Leslie Kaufman at Inside Climate News writes—Sandy's Lessons Lost: Jersey Shore Rebuilds in Sea's Inevitable Path:
Toms River, N.J.—For most of the last century, modest one-story summer bungalows lined this private strip of road that dead-ends at Vision Beach. Then Sandy made landfall here on Oct. 29, 2012, obliterating them.
Today, except for the occasional vacant lot, the street has been transformed into two rows of gleaming brand-new three-story homes.
The main floors are about 14 feet off the ground, perched on pillars. Below, instead of an enclosed ground floor, many have parking spaces or picnic tables. Jay Lynch, the town's planner, calls the new developments "canyons" because of the heights.

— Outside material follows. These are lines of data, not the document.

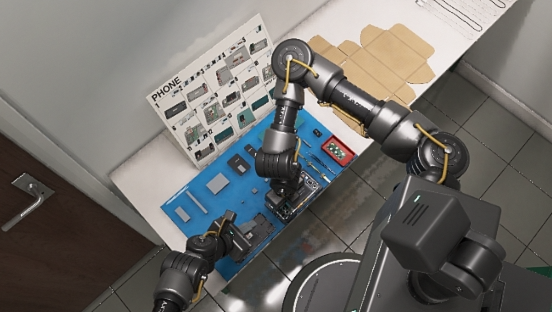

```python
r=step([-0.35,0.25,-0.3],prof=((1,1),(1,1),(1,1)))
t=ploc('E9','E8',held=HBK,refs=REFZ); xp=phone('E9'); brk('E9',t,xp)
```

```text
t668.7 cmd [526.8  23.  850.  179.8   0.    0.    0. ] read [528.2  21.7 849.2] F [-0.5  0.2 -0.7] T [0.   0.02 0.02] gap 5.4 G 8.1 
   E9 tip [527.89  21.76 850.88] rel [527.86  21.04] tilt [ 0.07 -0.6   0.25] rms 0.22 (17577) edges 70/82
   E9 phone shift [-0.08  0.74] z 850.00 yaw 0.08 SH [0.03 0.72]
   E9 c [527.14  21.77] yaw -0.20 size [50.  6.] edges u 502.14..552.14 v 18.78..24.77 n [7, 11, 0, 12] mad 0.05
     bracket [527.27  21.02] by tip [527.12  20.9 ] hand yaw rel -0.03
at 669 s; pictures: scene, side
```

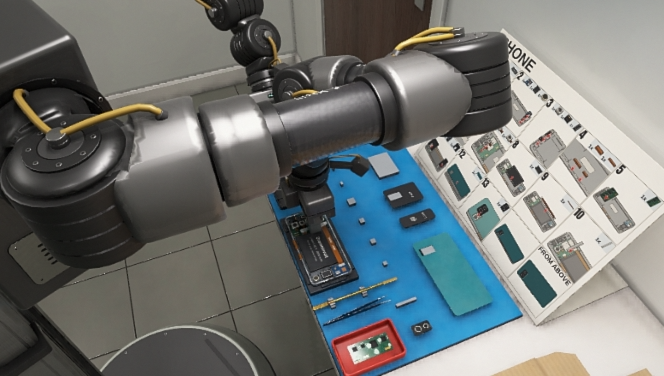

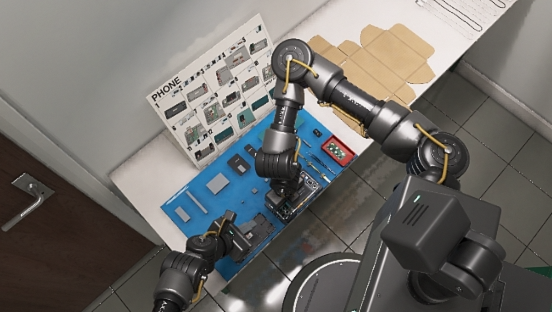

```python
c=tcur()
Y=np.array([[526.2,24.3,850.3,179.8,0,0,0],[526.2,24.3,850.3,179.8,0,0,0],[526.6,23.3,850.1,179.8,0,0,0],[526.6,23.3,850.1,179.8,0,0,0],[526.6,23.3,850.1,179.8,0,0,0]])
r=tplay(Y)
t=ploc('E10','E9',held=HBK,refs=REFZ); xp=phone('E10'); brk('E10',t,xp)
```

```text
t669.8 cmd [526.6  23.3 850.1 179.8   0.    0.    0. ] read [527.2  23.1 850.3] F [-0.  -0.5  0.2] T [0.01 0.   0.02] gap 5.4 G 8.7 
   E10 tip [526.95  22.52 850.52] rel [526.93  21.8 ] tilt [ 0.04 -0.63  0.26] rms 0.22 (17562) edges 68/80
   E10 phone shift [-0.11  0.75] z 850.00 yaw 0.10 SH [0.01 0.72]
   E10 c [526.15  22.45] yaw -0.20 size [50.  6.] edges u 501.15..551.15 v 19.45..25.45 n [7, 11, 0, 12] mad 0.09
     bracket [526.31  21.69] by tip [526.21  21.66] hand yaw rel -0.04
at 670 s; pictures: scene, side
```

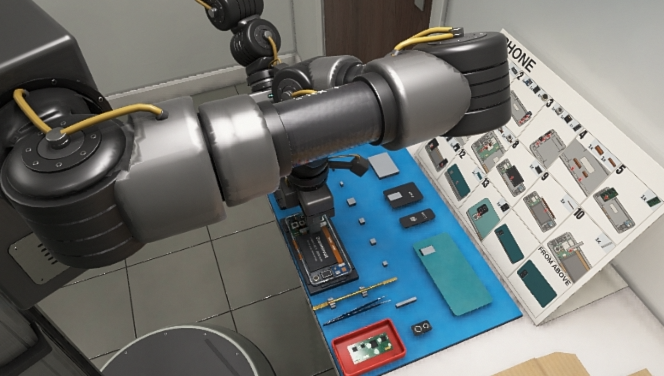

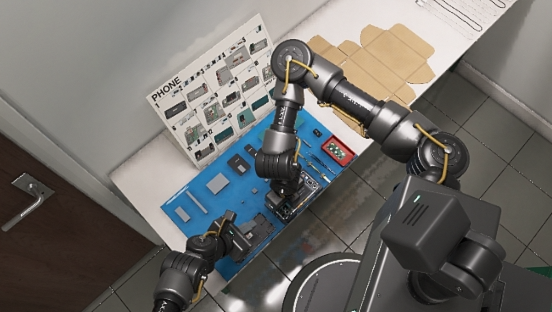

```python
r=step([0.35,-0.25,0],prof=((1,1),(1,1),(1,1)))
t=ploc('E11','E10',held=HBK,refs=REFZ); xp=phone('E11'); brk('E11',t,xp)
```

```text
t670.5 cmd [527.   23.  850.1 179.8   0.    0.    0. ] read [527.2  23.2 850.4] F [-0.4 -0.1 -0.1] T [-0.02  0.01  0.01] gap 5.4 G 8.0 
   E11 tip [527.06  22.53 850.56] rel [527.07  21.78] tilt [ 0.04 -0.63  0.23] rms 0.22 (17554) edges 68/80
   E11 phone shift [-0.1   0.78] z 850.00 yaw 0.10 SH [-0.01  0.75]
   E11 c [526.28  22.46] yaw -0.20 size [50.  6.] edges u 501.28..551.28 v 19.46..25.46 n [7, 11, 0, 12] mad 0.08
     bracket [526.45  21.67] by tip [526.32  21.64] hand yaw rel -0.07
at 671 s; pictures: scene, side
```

Similarly towering construction is occurring on almost every nearby road.
At first, Sandy seemed to be the calamity that was finally big enough to rouse the country to the arrival of climate change's many risks. New York Gov. Andrew Cuomo, for example, spoke of "a wake-up call and lesson to be learned here."
In Toms River, Mayor Thomas Kelaher, a Republican, said he now accepts the evidence. "Sea level is rising," he said, "I am absolutely convinced."
But even as the inevitability of rising seas and extreme storms settled in, a chasm opened between the actions necessary to deal with that knowledge and what would actually get done.
As people in towns like Toms River rushed to rebuild, they did not retreat from the coast. Instead, at the waterfront, so much—houses, businesses and sand dunes—is coming back bigger, stronger and taller than ever before.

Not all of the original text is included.